Una Historia Tejida por Plantas y Frutas

Publicado el 22 septiembre 2014 por Diego Gómez @elcuentazo

Aprender a sumar y restar con chochos es un recuerdo recién recuperado, esta semana y de manera casual me encontré sobre una mesa una pequeña muestra de estas semillas, divertidas de color rojo y negro que si a esta edad me parecen una sonrisa de la naturaleza, imagínense en mi niñez con qué agrado pude haberlas cargado por todo lado para chicanearle a mis amigos. Éstas las traía mi papá del monte, cuándo él iba a la finca de vez en cuando se daba un paso por el monte y así conseguir algunas hojas de iraca, se ponían a secar con toda la paciencia y quizá semanas después se procedía con la fabricación de las escobas, tan grandes y ostentosas que eran las propias para barrer el solar de la casa; en ese recorrido por el monte acostumbraba recoger las curiosas semillas multicolor y además se le atravezaban unos dos o tres congolos. ¿Qué es un chocho? ¿Qué es un congolo?, preguntan mis cercanos citadinos, pues como si nada fui haciendo el comentario asumiendo que todos debían saber de qué se trataba, desprevenido de pensar que en realidad fue un privilegio para mi tocar una pequeña parte de ese monte que papá traía a casa.

Tocó enfrentar aquella cara de inquietud de mis amigos, aunque algunos de ellos, pueblerinos y contemporáneos sabía de qué se trataba y me ayudaron a recordar otras silvestres que fácilmente tejieron algunas épocas en nuestra localidad, por ejemplo y por mencionar sólo algunas situaciones:

“Bueno es culantro, pero no tanto”… es el culantro una especie silvestre que sirve de condimento para las comidas, en aquél entonces mamá con un gritico apurado me mandaba a buscar culantro a las mangas del otro lado de la quebrada, no era extraño encontrar uno que otro amigo del colegio en lo mismo, pues a falta de dinero para comprar cilantro se le echaba mano a lo que la tierra nos ofrece.
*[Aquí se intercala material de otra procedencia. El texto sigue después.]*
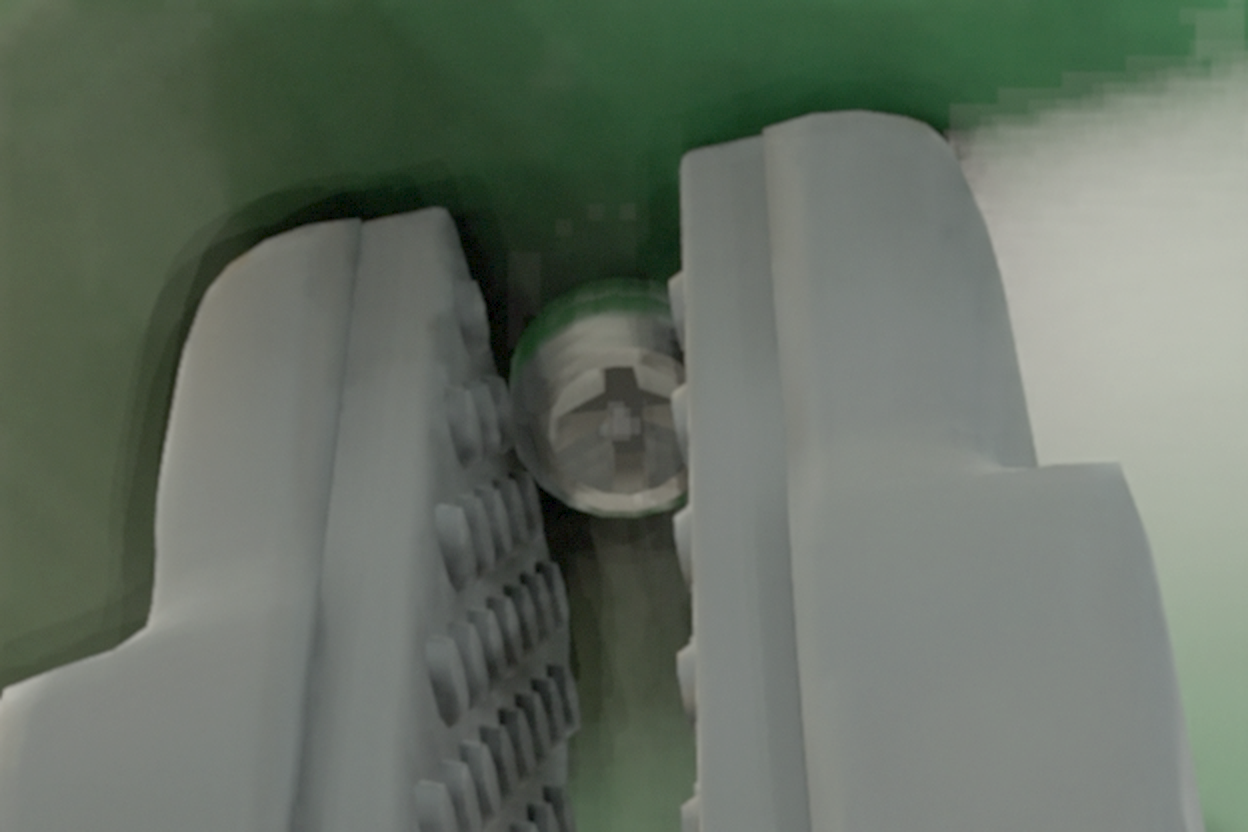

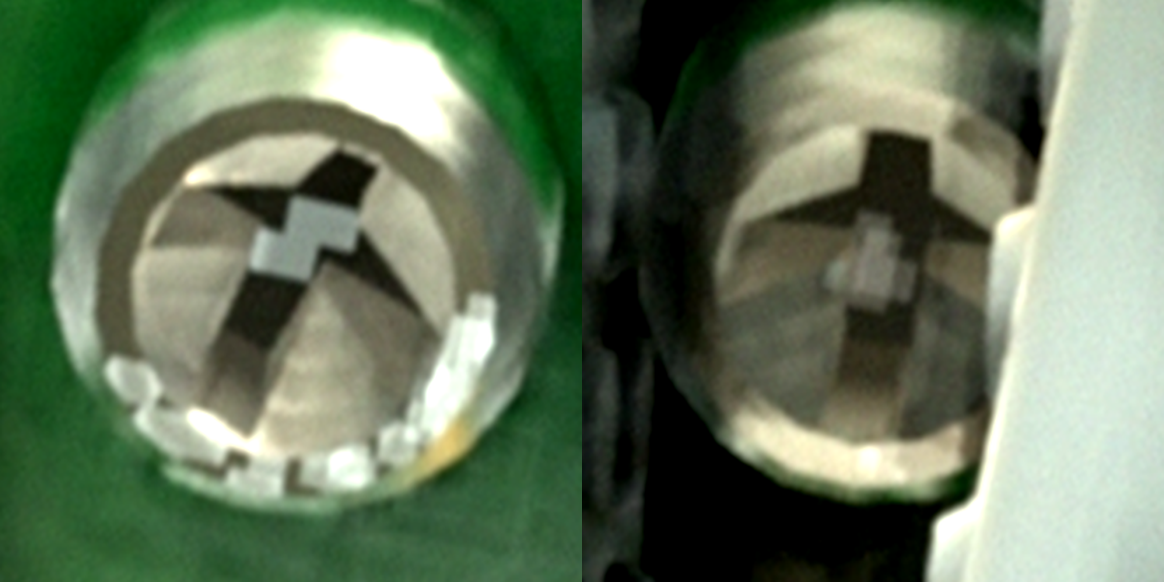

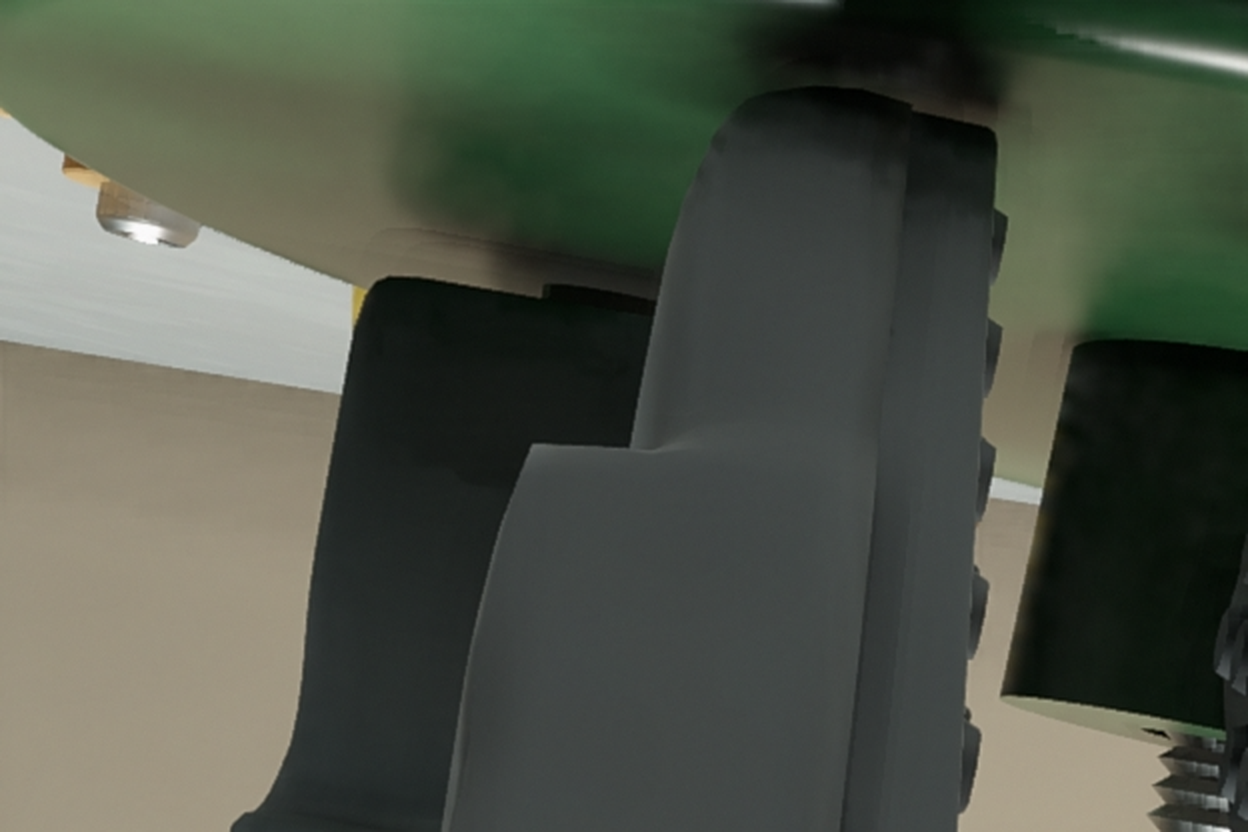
Aquellos días en que la mascota era un conejo, en aquél terreno baldío habían enredaderas de batatilla, bocado exquisito para los orejones. Esa misión si la hacía con todo el agrado, pues se hacía con todo el agrado y ansiedad de venir a calmar el hambre de los animalitos. Limón del palo, guayaba a la orilla de la carretera, fingir aretas con la pepa de la guama macheta, robarle cacaos maduros a Don Víctor, saciarnos hasta no más poder de maracuyá diractamente de la enredadera, y por no alargarme más… ansiosos de un descuido de aquél generoso campesino para ir a disfrutar ilícitamente de la badea, fruta prohíbida en aquél entonces por su escacés y delicia.

Es sólo una pequeña síntesis del vínculo inevitable entre la naturaleza y yo, pues ir a pescar a los 10 años era todo una aventura y ni se diga de las no tan inocentes bromas del colegio a punta de algarrobo… y como dice Jaime Jaramillo Escobar en su poema: “Si no se entiende, que no se entienda”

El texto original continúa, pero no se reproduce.